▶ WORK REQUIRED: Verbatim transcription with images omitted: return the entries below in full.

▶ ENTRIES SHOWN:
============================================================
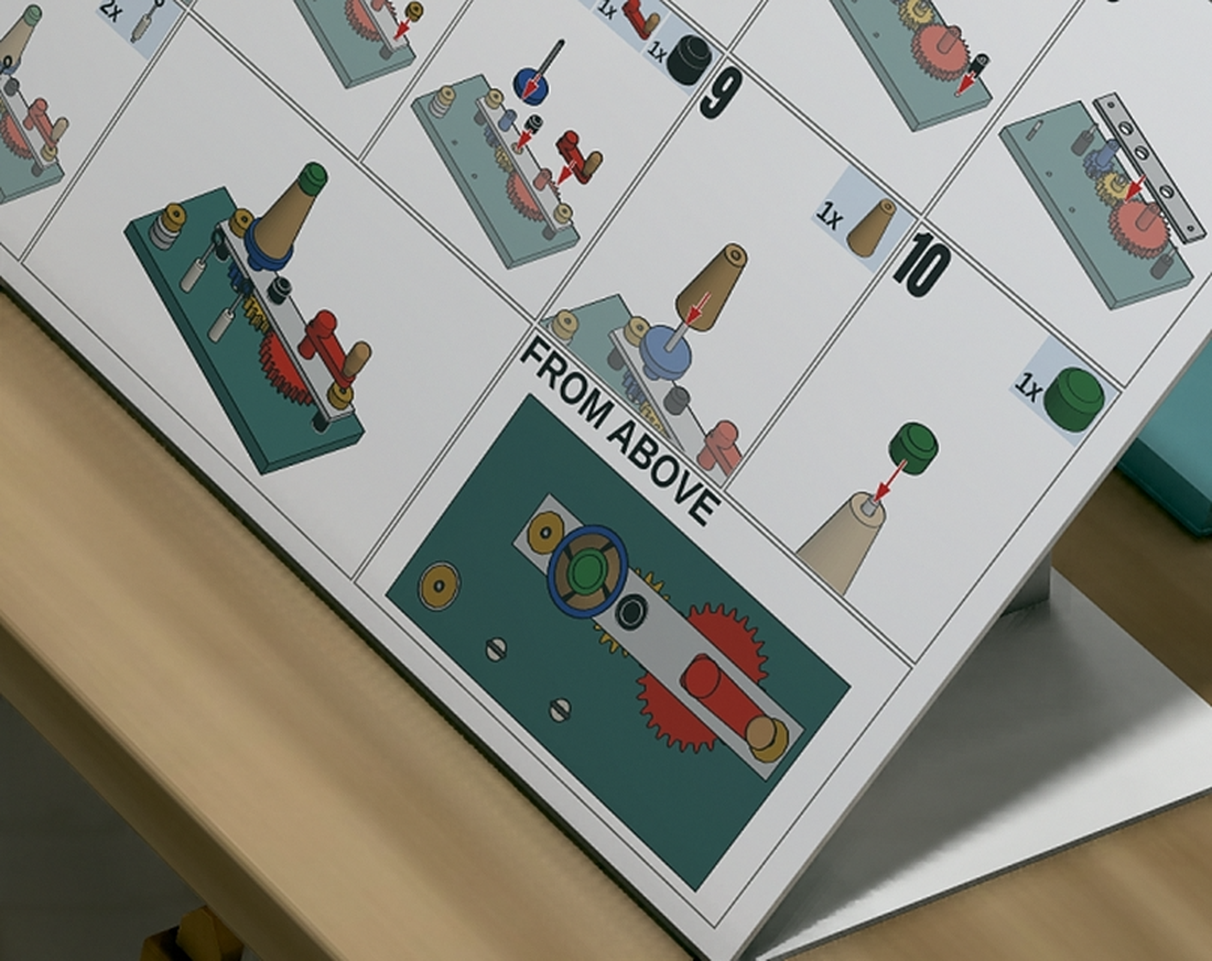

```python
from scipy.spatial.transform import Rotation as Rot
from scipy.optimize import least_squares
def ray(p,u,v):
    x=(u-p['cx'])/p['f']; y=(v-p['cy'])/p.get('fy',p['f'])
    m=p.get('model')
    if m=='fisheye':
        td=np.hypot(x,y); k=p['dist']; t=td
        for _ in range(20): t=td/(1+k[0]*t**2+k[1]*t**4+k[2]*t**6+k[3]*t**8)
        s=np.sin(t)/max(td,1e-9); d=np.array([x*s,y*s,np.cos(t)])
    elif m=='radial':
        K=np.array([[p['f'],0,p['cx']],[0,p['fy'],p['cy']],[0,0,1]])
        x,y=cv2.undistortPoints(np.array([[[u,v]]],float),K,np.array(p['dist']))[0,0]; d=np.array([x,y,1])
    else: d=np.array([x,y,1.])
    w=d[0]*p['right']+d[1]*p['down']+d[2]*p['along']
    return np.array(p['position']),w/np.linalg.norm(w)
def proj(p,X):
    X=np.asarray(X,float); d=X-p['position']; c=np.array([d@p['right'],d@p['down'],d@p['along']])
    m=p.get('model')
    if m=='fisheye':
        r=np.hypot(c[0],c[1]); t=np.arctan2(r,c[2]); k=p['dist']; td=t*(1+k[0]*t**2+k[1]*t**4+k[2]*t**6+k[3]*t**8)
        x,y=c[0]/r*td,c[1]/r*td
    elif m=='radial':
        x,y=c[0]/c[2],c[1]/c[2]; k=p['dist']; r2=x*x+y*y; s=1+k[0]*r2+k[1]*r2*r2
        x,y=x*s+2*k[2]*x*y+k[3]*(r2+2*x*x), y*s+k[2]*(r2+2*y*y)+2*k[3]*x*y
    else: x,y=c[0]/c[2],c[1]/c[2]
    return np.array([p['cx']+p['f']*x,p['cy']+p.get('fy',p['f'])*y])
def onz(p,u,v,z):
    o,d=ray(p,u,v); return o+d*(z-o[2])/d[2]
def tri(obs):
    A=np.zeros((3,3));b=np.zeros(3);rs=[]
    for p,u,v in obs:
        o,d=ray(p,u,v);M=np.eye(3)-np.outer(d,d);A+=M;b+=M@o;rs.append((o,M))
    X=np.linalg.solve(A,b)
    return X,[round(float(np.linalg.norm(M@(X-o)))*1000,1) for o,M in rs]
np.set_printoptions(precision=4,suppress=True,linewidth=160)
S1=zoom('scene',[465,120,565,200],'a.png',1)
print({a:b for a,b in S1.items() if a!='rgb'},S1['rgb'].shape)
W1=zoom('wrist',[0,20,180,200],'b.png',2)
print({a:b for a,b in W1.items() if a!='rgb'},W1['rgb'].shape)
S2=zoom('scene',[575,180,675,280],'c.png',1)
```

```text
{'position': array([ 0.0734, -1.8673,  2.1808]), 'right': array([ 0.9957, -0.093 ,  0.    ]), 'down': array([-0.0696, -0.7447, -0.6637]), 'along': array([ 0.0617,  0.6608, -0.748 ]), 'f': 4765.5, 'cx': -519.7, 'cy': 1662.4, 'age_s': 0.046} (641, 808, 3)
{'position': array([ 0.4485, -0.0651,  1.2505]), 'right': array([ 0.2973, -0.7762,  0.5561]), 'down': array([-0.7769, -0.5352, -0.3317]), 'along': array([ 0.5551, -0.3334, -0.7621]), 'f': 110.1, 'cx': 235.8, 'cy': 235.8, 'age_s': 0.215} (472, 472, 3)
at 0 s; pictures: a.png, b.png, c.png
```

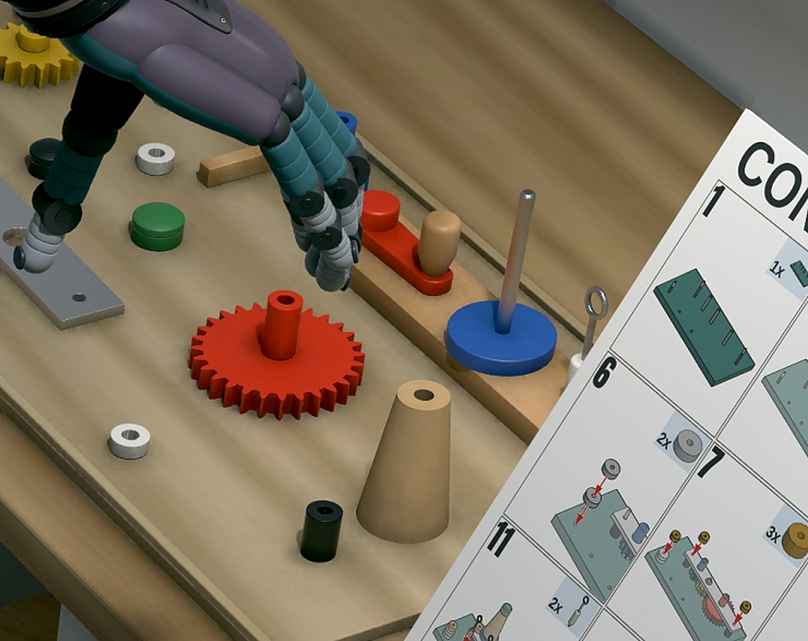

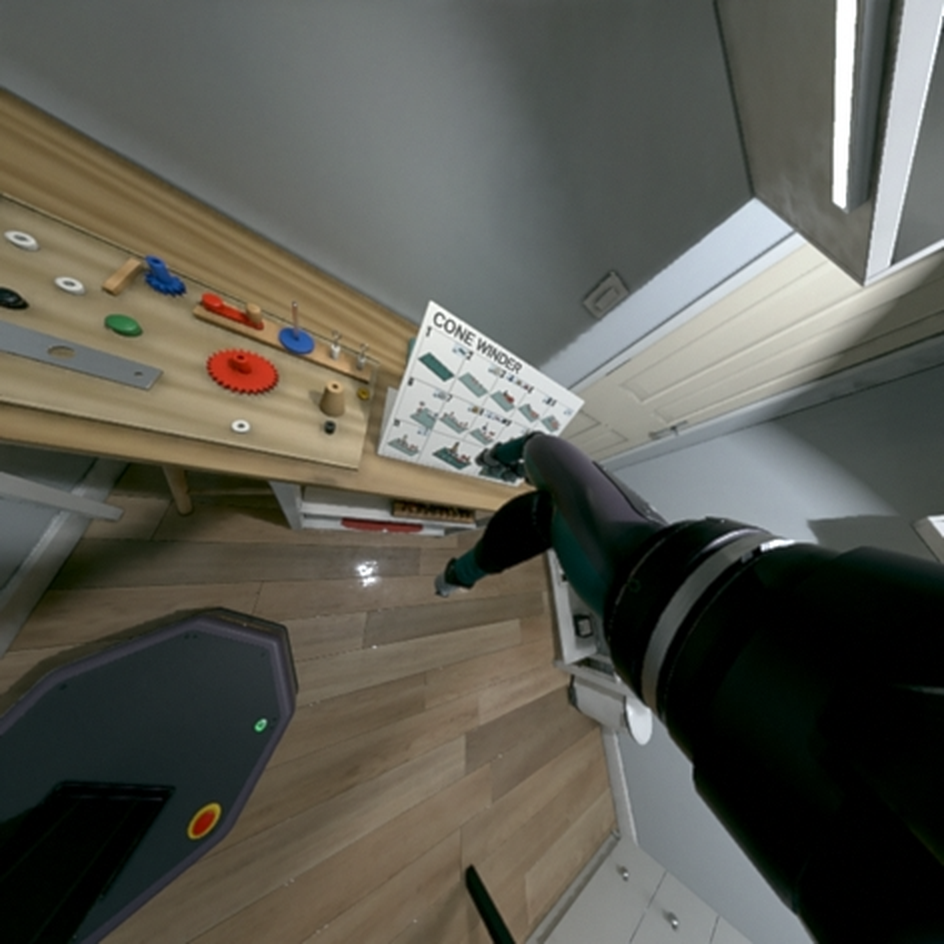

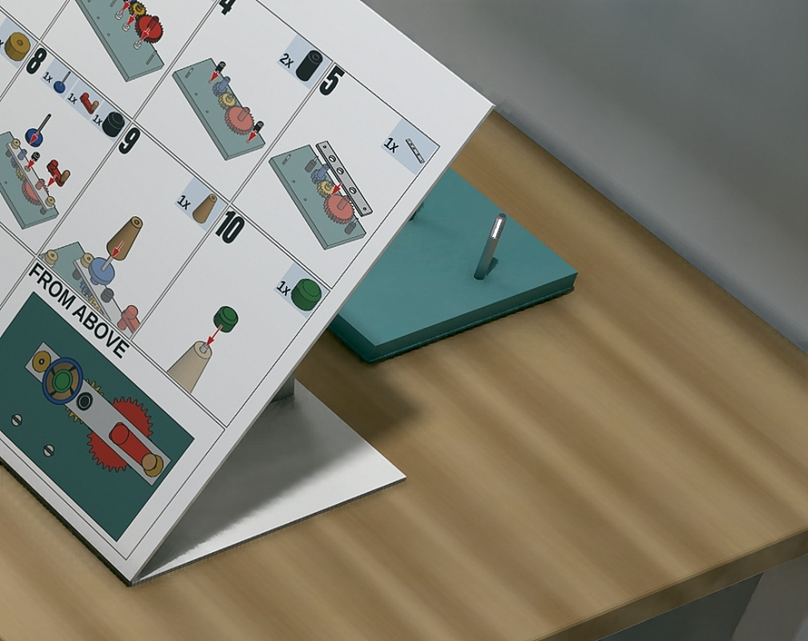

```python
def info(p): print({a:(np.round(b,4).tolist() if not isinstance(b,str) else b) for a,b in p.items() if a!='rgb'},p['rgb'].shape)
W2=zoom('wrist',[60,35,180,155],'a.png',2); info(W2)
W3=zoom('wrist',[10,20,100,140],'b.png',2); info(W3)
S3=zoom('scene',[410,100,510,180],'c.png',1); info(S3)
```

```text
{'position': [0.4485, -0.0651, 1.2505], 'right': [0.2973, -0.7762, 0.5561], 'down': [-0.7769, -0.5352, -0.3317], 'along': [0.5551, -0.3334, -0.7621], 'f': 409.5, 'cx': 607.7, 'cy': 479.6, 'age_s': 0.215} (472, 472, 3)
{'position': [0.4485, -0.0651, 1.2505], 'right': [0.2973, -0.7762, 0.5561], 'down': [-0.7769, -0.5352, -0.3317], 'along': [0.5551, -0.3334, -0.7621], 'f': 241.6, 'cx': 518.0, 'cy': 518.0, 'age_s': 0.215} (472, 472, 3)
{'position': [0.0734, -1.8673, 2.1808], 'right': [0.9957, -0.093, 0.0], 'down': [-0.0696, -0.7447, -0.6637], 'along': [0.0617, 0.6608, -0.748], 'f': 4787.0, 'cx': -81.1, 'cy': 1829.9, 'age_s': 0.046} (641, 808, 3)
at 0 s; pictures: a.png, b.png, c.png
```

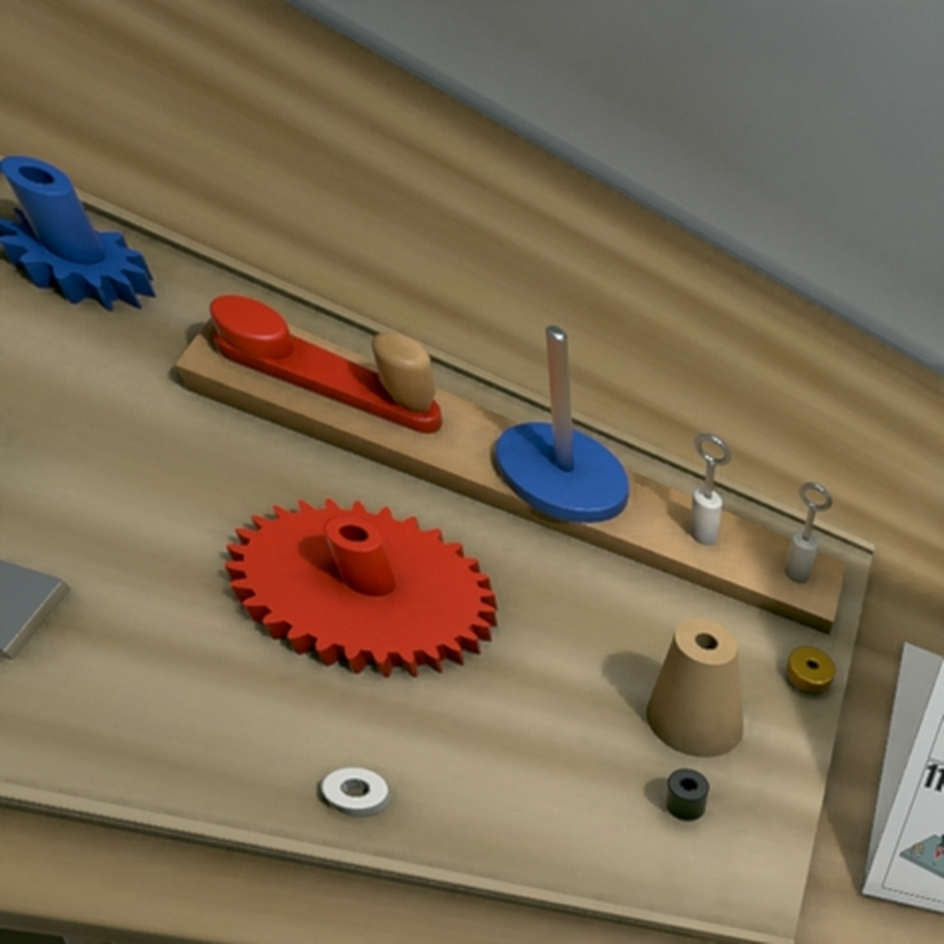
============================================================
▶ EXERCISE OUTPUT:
```python
from scipy.spatial.transform import Rotation as Rot
from scipy.optimize import least_squares
def ray(p,u,v):
    x=(u-p['cx'])/p['f']; y=(v-p['cy'])/p.get('fy',p['f'])
    m=p.get('model')
    if m=='fisheye':
        td=np.hypot(x,y); k=p['dist']; t=td
        for _ in range(20): t=td/(1+k[0]*t**2+k[1]*t**4+k[2]*t**6+k[3]*t**8)
        s=np.sin(t)/max(td,1e-9); d=np.array([x*s,y*s,np.cos(t)])
    elif m=='radial':
        K=np.array([[p['f'],0,p['cx']],[0,p['fy'],p['cy']],[0,0,1]])
        x,y=cv2.undistortPoints(np.array([[[u,v]]],float),K,np.array(p['dist']))[0,0]; d=np.array([x,y,1])
    else: d=np.array([x,y,1.])
    w=d[0]*p['right']+d[1]*p['down']+d[2]*p['along']
    return np.array(p['position']),w/np.linalg.norm(w)
def proj(p,X):
    X=np.asarray(X,float); d=X-p['position']; c=np.array([d@p['right'],d@p['down'],d@p['along']])
    m=p.get('model')
    if m=='fisheye':
        r=np.hypot(c[0],c[1]); t=np.arctan2(r,c[2]); k=p['dist']; td=t*(1+k[0]*t**2+k[1]*t**4+k[2]*t**6+k[3]*t**8)
        x,y=c[0]/r*td,c[1]/r*td
    elif m=='radial':
        x,y=c[0]/c[2],c[1]/c[2]; k=p['dist']; r2=x*x+y*y; s=1+k[0]*r2+k[1]*r2*r2
        x,y=x*s+2*k[2]*x*y+k[3]*(r2+2*x*x), y*s+k[2]*(r2+2*y*y)+2*k[3]*x*y
    else: x,y=c[0]/c[2],c[1]/c[2]
    return np.array([p['cx']+p['f']*x,p['cy']+p.get('fy',p['f'])*y])
def onz(p,u,v,z):
    o,d=ray(p,u,v); return o+d*(z-o[2])/d[2]
def tri(obs):
    A=np.zeros((3,3));b=np.zeros(3);rs=[]
    for p,u,v in obs:
        o,d=ray(p,u,v);M=np.eye(3)-np.outer(d,d);A+=M;b+=M@o;rs.append((o,M))
    X=np.linalg.solve(A,b)
    return X,[round(float(np.linalg.norm(M@(X-o)))*1000,1) for o,M in rs]
np.set_printoptions(precision=4,suppress=True,linewidth=160)
S1=zoom('scene',[465,120,565,200],'a.png',1)
print({a:b for a,b in S1.items() if a!='rgb'},S1['rgb'].shape)
W1=zoom('wrist',[0,20,180,200],'b.png',2)
print({a:b for a,b in W1.items() if a!='rgb'},W1['rgb'].shape)
S2=zoom('scene',[575,180,675,280],'c.png',1)
```

```text
{'position': array([ 0.0734, -1.8673,  2.1808]), 'right': array([ 0.9957, -0.093 ,  0.    ]), 'down': array([-0.0696, -0.7447, -0.6637]), 'along': array([ 0.0617,  0.6608, -0.748 ]), 'f': 4765.5, 'cx': -519.7, 'cy': 1662.4, 'age_s': 0.046} (641, 808, 3)
{'position': array([ 0.4485, -0.0651,  1.2505]), 'right': array([ 0.2973, -0.7762,  0.5561]), 'down': array([-0.7769, -0.5352, -0.3317]), 'along': array([ 0.5551, -0.3334, -0.7621]), 'f': 110.1, 'cx': 235.8, 'cy': 235.8, 'age_s': 0.215} (472, 472, 3)
at 0 s; pictures: a.png, b.png, c.png
```




```python
def info(p): print({a:(np.round(b,4).tolist() if not isinstance(b,str) else b) for a,b in p.items() if a!='rgb'},p['rgb'].shape)
W2=zoom('wrist',[60,35,180,155],'a.png',2); info(W2)
W3=zoom('wrist',[10,20,100,140],'b.png',2); info(W3)
S3=zoom('scene',[410,100,510,180],'c.png',1); info(S3)
```

```text
{'position': [0.4485, -0.0651, 1.2505], 'right': [0.2973, -0.7762, 0.5561], 'down': [-0.7769, -0.5352, -0.3317], 'along': [0.5551, -0.3334, -0.7621], 'f': 409.5, 'cx': 607.7, 'cy': 479.6, 'age_s': 0.215} (472, 472, 3)
{'position': [0.4485, -0.0651, 1.2505], 'right': [0.2973, -0.7762, 0.5561], 'down': [-0.7769, -0.5352, -0.3317], 'along': [0.5551, -0.3334, -0.7621], 'f': 241.6, 'cx': 518.0, 'cy': 518.0, 'age_s': 0.215} (472, 472, 3)
{'position': [0.0734, -1.8673, 2.1808], 'right': [0.9957, -0.093, 0.0], 'down': [-0.0696, -0.7447, -0.6637], 'along': [0.0617, 0.6608, -0.748], 'f': 4787.0, 'cx': -81.1, 'cy': 1829.9, 'age_s': 0.046} (641, 808, 3)
at 0 s; pictures: a.png, b.png, c.png
```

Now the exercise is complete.